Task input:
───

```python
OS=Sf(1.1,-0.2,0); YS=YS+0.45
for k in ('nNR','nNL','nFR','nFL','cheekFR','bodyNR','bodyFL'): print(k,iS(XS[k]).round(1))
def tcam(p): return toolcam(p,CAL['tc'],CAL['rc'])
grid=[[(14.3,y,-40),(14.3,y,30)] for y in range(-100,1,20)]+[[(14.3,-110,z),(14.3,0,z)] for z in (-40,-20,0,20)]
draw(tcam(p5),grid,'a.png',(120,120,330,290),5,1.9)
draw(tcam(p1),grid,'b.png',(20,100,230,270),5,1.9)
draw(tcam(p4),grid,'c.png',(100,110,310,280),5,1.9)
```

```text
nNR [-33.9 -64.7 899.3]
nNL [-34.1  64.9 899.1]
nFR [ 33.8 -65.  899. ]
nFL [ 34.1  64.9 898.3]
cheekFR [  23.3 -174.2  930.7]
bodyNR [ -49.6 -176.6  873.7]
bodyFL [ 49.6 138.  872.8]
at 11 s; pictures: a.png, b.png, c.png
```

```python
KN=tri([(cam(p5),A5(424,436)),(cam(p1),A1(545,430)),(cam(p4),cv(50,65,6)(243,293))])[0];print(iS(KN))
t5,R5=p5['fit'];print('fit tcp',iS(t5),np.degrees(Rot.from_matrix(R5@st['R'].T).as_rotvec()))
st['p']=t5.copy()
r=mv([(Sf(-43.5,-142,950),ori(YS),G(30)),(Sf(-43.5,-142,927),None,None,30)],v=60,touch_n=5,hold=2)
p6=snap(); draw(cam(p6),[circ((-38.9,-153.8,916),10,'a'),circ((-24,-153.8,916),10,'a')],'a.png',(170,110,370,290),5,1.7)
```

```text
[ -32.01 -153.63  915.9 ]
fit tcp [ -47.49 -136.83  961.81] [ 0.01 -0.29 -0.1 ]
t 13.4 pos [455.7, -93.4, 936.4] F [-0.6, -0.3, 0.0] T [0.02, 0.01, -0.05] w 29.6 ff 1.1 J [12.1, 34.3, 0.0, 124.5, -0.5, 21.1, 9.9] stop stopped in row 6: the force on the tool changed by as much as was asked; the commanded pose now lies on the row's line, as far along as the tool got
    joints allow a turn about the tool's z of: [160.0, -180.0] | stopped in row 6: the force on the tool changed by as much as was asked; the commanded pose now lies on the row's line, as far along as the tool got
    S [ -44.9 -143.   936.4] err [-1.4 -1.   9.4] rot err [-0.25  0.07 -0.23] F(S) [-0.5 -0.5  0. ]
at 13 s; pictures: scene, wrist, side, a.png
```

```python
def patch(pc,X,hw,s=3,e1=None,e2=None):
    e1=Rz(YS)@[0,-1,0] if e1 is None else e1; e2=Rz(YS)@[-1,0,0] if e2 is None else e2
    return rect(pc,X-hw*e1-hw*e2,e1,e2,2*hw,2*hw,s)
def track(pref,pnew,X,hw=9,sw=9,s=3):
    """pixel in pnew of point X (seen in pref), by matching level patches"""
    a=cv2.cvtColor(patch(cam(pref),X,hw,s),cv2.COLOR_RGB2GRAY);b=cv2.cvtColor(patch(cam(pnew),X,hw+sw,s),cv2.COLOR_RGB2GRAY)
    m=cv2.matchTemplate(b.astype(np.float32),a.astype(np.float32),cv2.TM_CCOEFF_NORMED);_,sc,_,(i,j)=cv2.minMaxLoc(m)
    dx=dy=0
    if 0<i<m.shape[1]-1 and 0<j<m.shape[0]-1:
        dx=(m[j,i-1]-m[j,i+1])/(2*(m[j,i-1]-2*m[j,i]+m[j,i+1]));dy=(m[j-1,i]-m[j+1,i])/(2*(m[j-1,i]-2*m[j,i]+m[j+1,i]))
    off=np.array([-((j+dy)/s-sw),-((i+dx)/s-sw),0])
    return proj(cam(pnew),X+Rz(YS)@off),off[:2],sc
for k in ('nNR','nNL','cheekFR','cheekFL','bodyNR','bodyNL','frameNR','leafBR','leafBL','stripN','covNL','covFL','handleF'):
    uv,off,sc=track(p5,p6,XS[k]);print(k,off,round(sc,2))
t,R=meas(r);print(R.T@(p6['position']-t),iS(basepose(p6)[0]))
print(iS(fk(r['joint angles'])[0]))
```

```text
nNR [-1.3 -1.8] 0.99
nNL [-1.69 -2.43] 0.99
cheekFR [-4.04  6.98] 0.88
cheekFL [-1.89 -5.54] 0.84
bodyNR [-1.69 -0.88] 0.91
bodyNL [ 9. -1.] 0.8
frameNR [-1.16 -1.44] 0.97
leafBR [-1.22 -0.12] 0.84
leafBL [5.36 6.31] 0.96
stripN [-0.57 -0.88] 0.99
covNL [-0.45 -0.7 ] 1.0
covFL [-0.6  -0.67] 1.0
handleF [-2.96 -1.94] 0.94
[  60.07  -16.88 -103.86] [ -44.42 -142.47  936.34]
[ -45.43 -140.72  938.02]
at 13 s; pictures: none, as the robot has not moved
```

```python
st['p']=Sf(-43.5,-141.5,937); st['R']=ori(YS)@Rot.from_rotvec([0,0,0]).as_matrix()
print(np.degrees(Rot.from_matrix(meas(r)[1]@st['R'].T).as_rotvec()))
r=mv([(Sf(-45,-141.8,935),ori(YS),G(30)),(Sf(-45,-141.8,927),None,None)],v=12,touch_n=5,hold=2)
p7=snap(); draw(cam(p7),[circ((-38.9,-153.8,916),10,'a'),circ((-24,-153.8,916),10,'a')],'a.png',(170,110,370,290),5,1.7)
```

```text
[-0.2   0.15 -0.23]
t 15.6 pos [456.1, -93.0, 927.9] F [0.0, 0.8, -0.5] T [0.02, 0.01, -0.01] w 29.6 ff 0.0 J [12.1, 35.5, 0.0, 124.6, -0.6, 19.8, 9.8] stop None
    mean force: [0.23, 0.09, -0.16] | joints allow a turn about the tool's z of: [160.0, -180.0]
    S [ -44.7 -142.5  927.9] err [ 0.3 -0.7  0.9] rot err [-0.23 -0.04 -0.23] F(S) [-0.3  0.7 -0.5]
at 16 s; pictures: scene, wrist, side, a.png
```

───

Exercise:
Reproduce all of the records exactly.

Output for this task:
```python
OS=Sf(1.1,-0.2,0); YS=YS+0.45
for k in ('nNR','nNL','nFR','nFL','cheekFR','bodyNR','bodyFL'): print(k,iS(XS[k]).round(1))
def tcam(p): return toolcam(p,CAL['tc'],CAL['rc'])
grid=[[(14.3,y,-40),(14.3,y,30)] for y in range(-100,1,20)]+[[(14.3,-110,z),(14.3,0,z)] for z in (-40,-20,0,20)]
draw(tcam(p5),grid,'a.png',(120,120,330,290),5,1.9)
draw(tcam(p1),grid,'b.png',(20,100,230,270),5,1.9)
draw(tcam(p4),grid,'c.png',(100,110,310,280),5,1.9)
```

```text
nNR [-33.9 -64.7 899.3]
nNL [-34.1  64.9 899.1]
nFR [ 33.8 -65.  899. ]
nFL [ 34.1  64.9 898.3]
cheekFR [  23.3 -174.2  930.7]
bodyNR [ -49.6 -176.6  873.7]
bodyFL [ 49.6 138.  872.8]
at 11 s; pictures: a.png, b.png, c.png
```

```python
KN=tri([(cam(p5),A5(424,436)),(cam(p1),A1(545,430)),(cam(p4),cv(50,65,6)(243,293))])[0];print(iS(KN))
t5,R5=p5['fit'];print('fit tcp',iS(t5),np.degrees(Rot.from_matrix(R5@st['R'].T).as_rotvec()))
st['p']=t5.copy()
r=mv([(Sf(-43.5,-142,950),ori(YS),G(30)),(Sf(-43.5,-142,927),None,None,30)],v=60,touch_n=5,hold=2)
p6=snap(); draw(cam(p6),[circ((-38.9,-153.8,916),10,'a'),circ((-24,-153.8,916),10,'a')],'a.png',(170,110,370,290),5,1.7)
```

```text
[ -32.01 -153.63  915.9 ]
fit tcp [ -47.49 -136.83  961.81] [ 0.01 -0.29 -0.1 ]
t 13.4 pos [455.7, -93.4, 936.4] F [-0.6, -0.3, 0.0] T [0.02, 0.01, -0.05] w 29.6 ff 1.1 J [12.1, 34.3, 0.0, 124.5, -0.5, 21.1, 9.9] stop stopped in row 6: the force on the tool changed by as much as was asked; the commanded pose now lies on the row's line, as far along as the tool got
    joints allow a turn about the tool's z of: [160.0, -180.0] | stopped in row 6: the force on the tool changed by as much as was asked; the commanded pose now lies on the row's line, as far along as the tool got
    S [ -44.9 -143.   936.4] err [-1.4 -1.   9.4] rot err [-0.25  0.07 -0.23] F(S) [-0.5 -0.5  0. ]
at 13 s; pictures: scene, wrist, side, a.png
```

```python
def patch(pc,X,hw,s=3,e1=None,e2=None):
    e1=Rz(YS)@[0,-1,0] if e1 is None else e1; e2=Rz(YS)@[-1,0,0] if e2 is None else e2
    return rect(pc,X-hw*e1-hw*e2,e1,e2,2*hw,2*hw,s)
def track(pref,pnew,X,hw=9,sw=9,s=3):
    """pixel in pnew of point X (seen in pref), by matching level patches"""
    a=cv2.cvtColor(patch(cam(pref),X,hw,s),cv2.COLOR_RGB2GRAY);b=cv2.cvtColor(patch(cam(pnew),X,hw+sw,s),cv2.COLOR_RGB2GRAY)
    m=cv2.matchTemplate(b.astype(np.float32),a.astype(np.float32),cv2.TM_CCOEFF_NORMED);_,sc,_,(i,j)=cv2.minMaxLoc(m)
    dx=dy=0
    if 0<i<m.shape[1]-1 and 0<j<m.shape[0]-1:
        dx=(m[j,i-1]-m[j,i+1])/(2*(m[j,i-1]-2*m[j,i]+m[j,i+1]));dy=(m[j-1,i]-m[j+1,i])/(2*(m[j-1,i]-2*m[j,i]+m[j+1,i]))
    off=np.array([-((j+dy)/s-sw),-((i+dx)/s-sw),0])
    return proj(cam(pnew),X+Rz(YS)@off),off[:2],sc
for k in ('nNR','nNL','cheekFR','cheekFL','bodyNR','bodyNL','frameNR','leafBR','leafBL','stripN','covNL','covFL','handleF'):
    uv,off,sc=track(p5,p6,XS[k]);print(k,off,round(sc,2))
t,R=meas(r);print(R.T@(p6['position']-t),iS(basepose(p6)[0]))
print(iS(fk(r['joint angles'])[0]))
```

```text
nNR [-1.3 -1.8] 0.99
nNL [-1.69 -2.43] 0.99
cheekFR [-4.04  6.98] 0.88
cheekFL [-1.89 -5.54] 0.84
bodyNR [-1.69 -0.88] 0.91
bodyNL [ 9. -1.] 0.8
frameNR [-1.16 -1.44] 0.97
leafBR [-1.22 -0.12] 0.84
leafBL [5.36 6.31] 0.96
stripN [-0.57 -0.88] 0.99
covNL [-0.45 -0.7 ] 1.0
covFL [-0.6  -0.67] 1.0
handleF [-2.96 -1.94] 0.94
[  60.07  -16.88 -103.86] [ -44.42 -142.47  936.34]
[ -45.43 -140.72  938.02]
at 13 s; pictures: none, as the robot has not moved
```

```python
st['p']=Sf(-43.5,-141.5,937); st['R']=ori(YS)@Rot.from_rotvec([0,0,0]).as_matrix()
print(np.degrees(Rot.from_matrix(meas(r)[1]@st['R'].T).as_rotvec()))
r=mv([(Sf(-45,-141.8,935),ori(YS),G(30)),(Sf(-45,-141.8,927),None,None)],v=12,touch_n=5,hold=2)
p7=snap(); draw(cam(p7),[circ((-38.9,-153.8,916),10,'a'),circ((-24,-153.8,916),10,'a')],'a.png',(170,110,370,290),5,1.7)
```

```text
[-0.2   0.15 -0.23]
t 15.6 pos [456.1, -93.0, 927.9] F [0.0, 0.8, -0.5] T [0.02, 0.01, -0.01] w 29.6 ff 0.0 J [12.1, 35.5, 0.0, 124.6, -0.6, 19.8, 9.8] stop None
    mean force: [0.23, 0.09, -0.16] | joints allow a turn about the tool's z of: [160.0, -180.0]
    S [ -44.7 -142.5  927.9] err [ 0.3 -0.7  0.9] rot err [-0.23 -0.04 -0.23] F(S) [-0.3  0.7 -0.5]
at 16 s; pictures: scene, wrist, side, a.png
```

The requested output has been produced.